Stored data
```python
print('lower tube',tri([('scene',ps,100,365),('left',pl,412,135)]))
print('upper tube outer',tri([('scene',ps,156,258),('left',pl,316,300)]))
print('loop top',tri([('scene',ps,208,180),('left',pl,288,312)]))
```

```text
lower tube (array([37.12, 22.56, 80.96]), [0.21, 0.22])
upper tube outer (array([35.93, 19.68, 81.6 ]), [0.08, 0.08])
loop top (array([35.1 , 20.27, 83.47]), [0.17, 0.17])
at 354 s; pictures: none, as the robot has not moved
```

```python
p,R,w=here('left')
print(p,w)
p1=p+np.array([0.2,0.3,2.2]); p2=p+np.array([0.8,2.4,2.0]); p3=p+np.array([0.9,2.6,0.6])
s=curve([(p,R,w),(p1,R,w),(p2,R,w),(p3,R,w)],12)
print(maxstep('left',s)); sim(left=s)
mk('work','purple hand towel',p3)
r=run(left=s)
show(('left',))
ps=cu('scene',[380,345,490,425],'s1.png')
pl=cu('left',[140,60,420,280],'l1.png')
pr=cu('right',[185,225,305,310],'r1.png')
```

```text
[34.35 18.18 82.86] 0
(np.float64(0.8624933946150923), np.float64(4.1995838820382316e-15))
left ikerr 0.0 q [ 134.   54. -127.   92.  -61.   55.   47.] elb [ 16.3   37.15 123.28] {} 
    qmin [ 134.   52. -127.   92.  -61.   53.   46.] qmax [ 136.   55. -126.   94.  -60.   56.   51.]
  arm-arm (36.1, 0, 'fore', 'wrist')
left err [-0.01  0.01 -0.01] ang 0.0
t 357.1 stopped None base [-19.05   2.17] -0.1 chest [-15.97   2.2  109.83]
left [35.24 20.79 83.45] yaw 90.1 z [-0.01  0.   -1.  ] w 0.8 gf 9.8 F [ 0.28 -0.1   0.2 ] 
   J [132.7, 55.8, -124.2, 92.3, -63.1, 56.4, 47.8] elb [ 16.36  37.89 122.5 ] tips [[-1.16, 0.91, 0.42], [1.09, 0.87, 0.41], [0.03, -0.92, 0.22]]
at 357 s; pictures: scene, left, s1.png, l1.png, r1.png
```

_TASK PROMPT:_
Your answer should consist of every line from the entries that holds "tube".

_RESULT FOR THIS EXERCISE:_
print('lower tube',tri([('scene',ps,100,365),('left',pl,412,135)]))
print('upper tube outer',tri([('scene',ps,156,258),('left',pl,316,300)]))
lower tube (array([37.12, 22.56, 80.96]), [0.21, 0.22])
upper tube outer (array([35.93, 19.68, 81.6 ]), [0.08, 0.08])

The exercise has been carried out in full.